Das letzte Drittel des Buches konnte mich dann nicht mehr so sehr begeistern. Sei es die wissenschaftlichen Erklärungen, denen zu folgen ich nicht mehr wirklich in der Lage war, aber auch die Wiederholungen durch die häufigen gescheiterten Versuche, die Welt zu retten. Hier kommt der „Und täglich grüßt das Murmeltier“-Effekt zum Tragen, was ich so gar nicht mag. Das viele Hin und Her mit den Zeitsprüngen ist irgendwann einfach nur noch verwirrend. Die Liebesgeschichte der Hauptprotagonisten ist wirklich süß, wobei ich bei einer derart langen gemeinsam verbrachten Zeit den Bestand ein wenig anzweifeln möchte.

Insgesamt macht das Szenario einfach nur Angst. Es gehört nicht viel dazu, sich vorzustellen, dass an solchen Ideen bereits geforscht wird. Und ich bin überzeugt, dass die Menschheit heute noch nicht in der Lage wäre, verantwortungsvoll mit einer solchen Technologie umzugehen und schlussendlich alles in der beschriebenen Katastrophe enden würde. Bleibt also zu hoffen, dass das Geschriebene noch lange Fiction bleibt. Für Scifi-Fans allemal eine fesselnde Geschichte, die ich gern weiterempfehle.

1 von 1 Kunden fanden diese Rezension hilfreich.

Bewertung vom 24.06.2020
Der Knochengarten / Tony Hill & Carol Jordan Bd.11
Mcdermid, Val;McDermid, Val

Der Knochengarten / Tony Hill & Carol Jordan Bd.11


gut

An die vierzig Skelette junger Mädchen werden bei Bauarbeiten im Garten eines katholischen Waisenhauses gefunden. Haben die strengen Nonnen ihren Anteil daran? Dann taucht ganz in der Nähe eine zweite Gruppe Leichen auf. Diesmal junge Männer, die ganz offenbar ermordet wurden. Viel Ermittlungsarbeit für die Spezialeinheit aus Yorkshire. Leider können sie nicht auf die Kompetenz von Carol Jordan und Tony Hill zurückgreifen, denn Erstere hat den Polizeidienst quittiert und orientiert sich gerade neu und Tony sitzt eine vierjährige Haftstrafe ab.

Meine Meinung:

Ich bin eigentlich noch nie von Val McDermid enttäuscht worden, besonders die ersten Bände der Tony-Hill-Reihe haben mich stets in ihren Bann gezogen.
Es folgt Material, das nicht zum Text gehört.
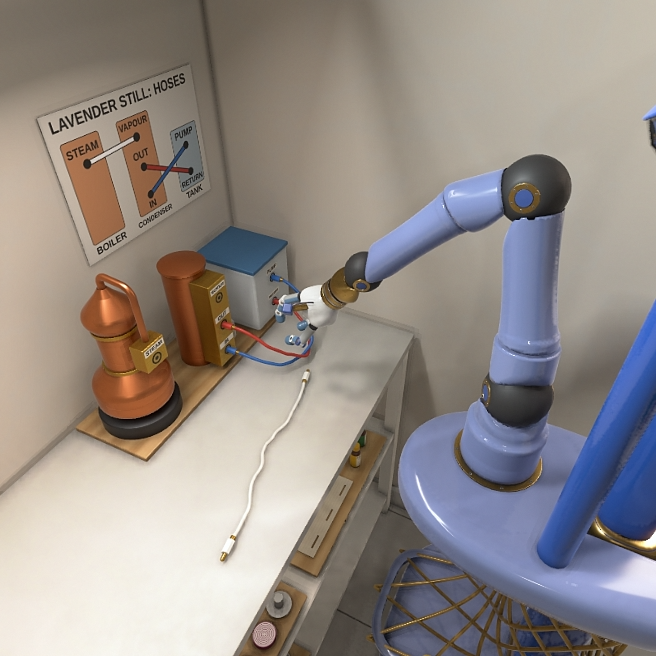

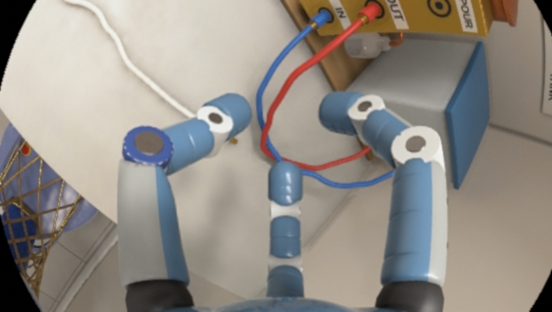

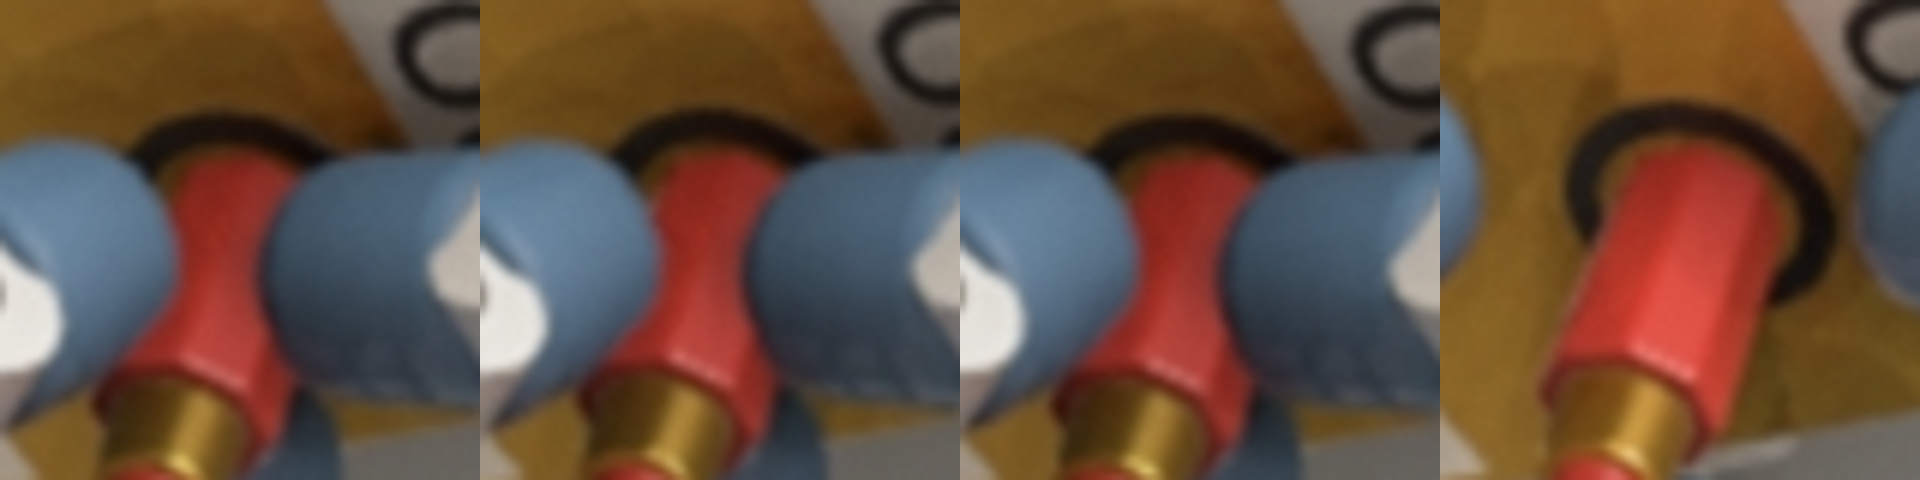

Irgendwann bin ich dann ausgestiegen, weswegen mir auch einiges Hintergrundwissen zur jetzigen Lage von Jordan und Hill fehlt. Auf beide wird zwar im Buch Bezug genommen, aber eher in persönlicher Hinsicht. Zu den Ermittlungen tragen sie wenig bis gar nichts bei, weshalb dieser elfte Fall eigentlich nicht ihrer genannt werden sollte.

Mir gefiel bei der Autorin immer, wie auch der Täter zu Wort kommt, seine kruden oder perfiden Gedankengänge offenbart. Das tut er hier anfangs auch kurz, dann ist er bis zum Ende still. Seine Identität ist schon früh bekannt, was dem Roman ganz eindeutig die Spannung nimmt und es gibt danach kaum Überraschungsmomente. Beide Fälle werden eigentlich nicht wirklich aufgeklärt, es macht fast den Eindruck also würden ein paar Kapitel fehlen.

Durch ihren flüssigen Schreibstil und die akkurate Wortwahl gelingt es McDermid dennoch, den Leser über längere Zeit zu fesseln. Die Ortsbeschreibungen sind sehr gelungen und Ermittlungsschritte logisch. Neuleser dürften mit der Vielzahl an Charakteren ein wenig überfordert sein.

Für einen Thriller passiert mir einfach zu wenig im „Knochengarten“, es ist einfach nur ein Krimipuzzle, das zu lösen es nicht mal besonders viel Engagement bedarf. Ich werde mir dann doch wohl lieber noch mal ein paar der älteren Hill/Jordan-Romane zu Gemüte führen.